When are layoffs not really layoffs? When people volunteer to lose their jobs, and they could retire anyway.
It’s just that sort of volunteers the Portland School Department is seeking to encourage by offering bonuses from $10,000 up to a potential $20,000 for departmental workers to retire.
The offer is an expansion of inducements the system has made for the past five years, which officials say has generated significant savings.
What’s different this year is that Superintendent Jim Morse is telling employees who have worked for the system for at least 10 years and meet the mininum retirement age of either 60 or 62, depending on when they were hired, that the bonuses may or may not be around next year.
The other thing is that the potential bonus was capped last year at $10,000, so some workers could get twice that amount if they choose to leave by the end of the school year in June.
The spur for the offer is a continued projected revenue shortfall, which for the next budget year starting July 1 could be as much as $4 million.
Last year’s early-retirement bonuses led 43 eligible teachers, administrators and other workers to leave, saving the system $1.5 million because some were not replaced and other jobs were filled with lower-paid employees.
Administrators say about 200 of the department’s 1,140 workers are eligible for the new offer, which would pay a minimum of $10,000 or 30 percent of salary up to a maximum of $20,000, offered in four annual installments.
Eligible workers have until the end of the month to apply, but acceptance isn’t guaranteed.

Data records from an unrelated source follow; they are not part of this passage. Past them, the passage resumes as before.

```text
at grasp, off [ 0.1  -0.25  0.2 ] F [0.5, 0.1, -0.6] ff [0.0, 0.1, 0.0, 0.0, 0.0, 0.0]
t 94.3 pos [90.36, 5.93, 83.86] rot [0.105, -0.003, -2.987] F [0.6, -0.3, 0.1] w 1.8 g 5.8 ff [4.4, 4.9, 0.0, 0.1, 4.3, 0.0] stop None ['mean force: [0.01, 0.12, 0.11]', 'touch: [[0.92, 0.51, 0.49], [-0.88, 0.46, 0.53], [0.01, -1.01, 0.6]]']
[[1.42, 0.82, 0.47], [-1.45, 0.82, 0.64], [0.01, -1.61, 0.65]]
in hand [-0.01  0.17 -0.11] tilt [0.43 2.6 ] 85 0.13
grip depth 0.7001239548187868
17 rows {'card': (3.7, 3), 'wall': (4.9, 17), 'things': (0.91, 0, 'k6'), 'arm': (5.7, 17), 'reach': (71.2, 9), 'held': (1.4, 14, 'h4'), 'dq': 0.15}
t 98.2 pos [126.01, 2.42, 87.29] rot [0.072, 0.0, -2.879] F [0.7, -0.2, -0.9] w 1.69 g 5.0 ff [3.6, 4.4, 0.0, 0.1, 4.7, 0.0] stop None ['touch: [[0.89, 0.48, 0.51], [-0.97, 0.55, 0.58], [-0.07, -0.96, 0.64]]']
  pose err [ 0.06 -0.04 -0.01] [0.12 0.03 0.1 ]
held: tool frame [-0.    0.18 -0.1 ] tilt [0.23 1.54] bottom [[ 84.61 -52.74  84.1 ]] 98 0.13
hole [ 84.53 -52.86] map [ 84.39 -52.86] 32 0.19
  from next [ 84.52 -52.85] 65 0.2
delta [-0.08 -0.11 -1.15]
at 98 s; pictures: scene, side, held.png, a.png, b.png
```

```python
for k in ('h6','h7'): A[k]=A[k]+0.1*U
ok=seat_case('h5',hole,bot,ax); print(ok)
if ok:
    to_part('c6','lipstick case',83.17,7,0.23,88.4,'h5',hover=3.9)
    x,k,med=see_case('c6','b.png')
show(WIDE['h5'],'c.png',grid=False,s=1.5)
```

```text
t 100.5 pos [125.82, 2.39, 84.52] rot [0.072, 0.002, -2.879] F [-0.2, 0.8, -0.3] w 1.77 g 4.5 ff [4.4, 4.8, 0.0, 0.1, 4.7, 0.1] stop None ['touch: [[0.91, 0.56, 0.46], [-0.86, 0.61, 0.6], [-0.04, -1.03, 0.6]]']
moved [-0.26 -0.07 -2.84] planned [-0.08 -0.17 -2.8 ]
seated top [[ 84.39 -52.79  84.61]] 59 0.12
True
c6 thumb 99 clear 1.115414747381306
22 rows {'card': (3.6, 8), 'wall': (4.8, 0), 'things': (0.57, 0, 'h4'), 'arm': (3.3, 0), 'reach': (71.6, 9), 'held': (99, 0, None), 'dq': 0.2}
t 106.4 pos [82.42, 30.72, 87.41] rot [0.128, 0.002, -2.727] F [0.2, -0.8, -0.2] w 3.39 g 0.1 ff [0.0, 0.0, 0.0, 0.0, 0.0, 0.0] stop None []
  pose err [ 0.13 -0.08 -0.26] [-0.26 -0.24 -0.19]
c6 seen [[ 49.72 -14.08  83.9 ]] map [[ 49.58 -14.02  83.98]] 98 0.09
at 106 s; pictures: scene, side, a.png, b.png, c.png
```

Morse said he only agreed to the plan on the condition that enough workers accepted it to guarantee “significant” savings, and that won’t be known until after Feb. 28.
It’s true that the offer doesn’t guarantee that only underperforming staff members will leave. Indeed, top teachers and other effective workers could just as easily take it as anyone else.
No, the goal here is far more direct — saving money in a way that doesn’t require the dismissal of people who like and need their jobs and want to keep them. Of course, that only works if enough people accept the offer.
If not, the $4 million shortfall is going to have to be handled in ways that will be less pleasing to staff. Which, of course, is the real incentive to grab the extra cash while it is on the table.